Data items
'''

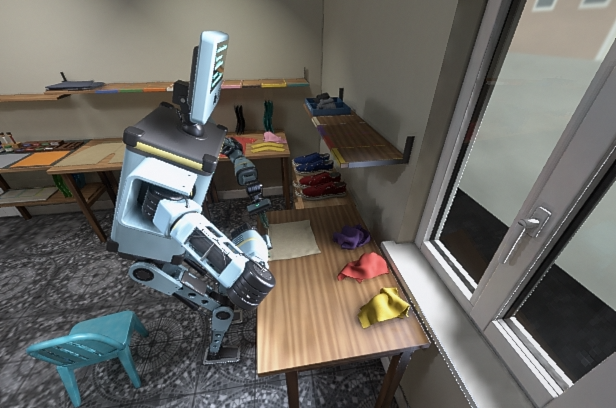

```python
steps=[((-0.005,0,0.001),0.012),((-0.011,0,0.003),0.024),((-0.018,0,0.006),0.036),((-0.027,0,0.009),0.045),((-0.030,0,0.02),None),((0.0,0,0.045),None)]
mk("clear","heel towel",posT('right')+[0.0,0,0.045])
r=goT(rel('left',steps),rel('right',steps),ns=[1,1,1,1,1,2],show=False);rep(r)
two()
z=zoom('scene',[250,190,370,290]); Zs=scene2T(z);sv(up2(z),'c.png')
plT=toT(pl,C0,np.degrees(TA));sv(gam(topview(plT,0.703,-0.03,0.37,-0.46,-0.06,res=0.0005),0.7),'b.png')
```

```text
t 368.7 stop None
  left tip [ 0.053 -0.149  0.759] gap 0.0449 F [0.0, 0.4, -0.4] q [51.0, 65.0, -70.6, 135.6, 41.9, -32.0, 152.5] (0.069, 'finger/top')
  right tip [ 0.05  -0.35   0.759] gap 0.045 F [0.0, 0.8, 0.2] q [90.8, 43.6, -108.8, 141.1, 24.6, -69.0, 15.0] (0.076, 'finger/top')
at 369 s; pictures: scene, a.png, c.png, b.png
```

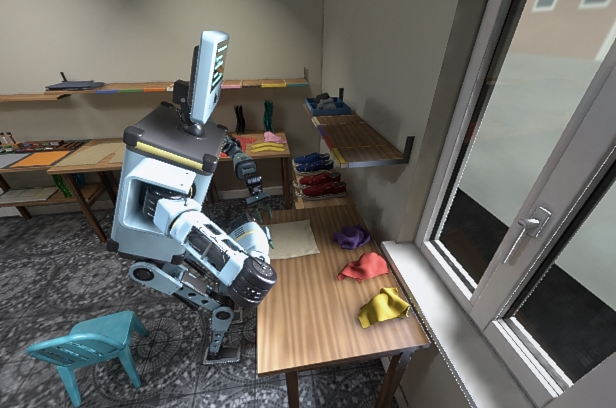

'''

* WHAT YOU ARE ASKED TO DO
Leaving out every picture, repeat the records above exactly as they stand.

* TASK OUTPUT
```python
steps=[((-0.005,0,0.001),0.012),((-0.011,0,0.003),0.024),((-0.018,0,0.006),0.036),((-0.027,0,0.009),0.045),((-0.030,0,0.02),None),((0.0,0,0.045),None)]
mk("clear","heel towel",posT('right')+[0.0,0,0.045])
r=goT(rel('left',steps),rel('right',steps),ns=[1,1,1,1,1,2],show=False);rep(r)
two()
z=zoom('scene',[250,190,370,290]); Zs=scene2T(z);sv(up2(z),'c.png')
plT=toT(pl,C0,np.degrees(TA));sv(gam(topview(plT,0.703,-0.03,0.37,-0.46,-0.06,res=0.0005),0.7),'b.png')
```

```text
t 368.7 stop None
  left tip [ 0.053 -0.149  0.759] gap 0.0449 F [0.0, 0.4, -0.4] q [51.0, 65.0, -70.6, 135.6, 41.9, -32.0, 152.5] (0.069, 'finger/top')
  right tip [ 0.05  -0.35   0.759] gap 0.045 F [0.0, 0.8, 0.2] q [90.8, 43.6, -108.8, 141.1, 24.6, -69.0, 15.0] (0.076, 'finger/top')
at 369 s; pictures: scene, a.png, c.png, b.png
```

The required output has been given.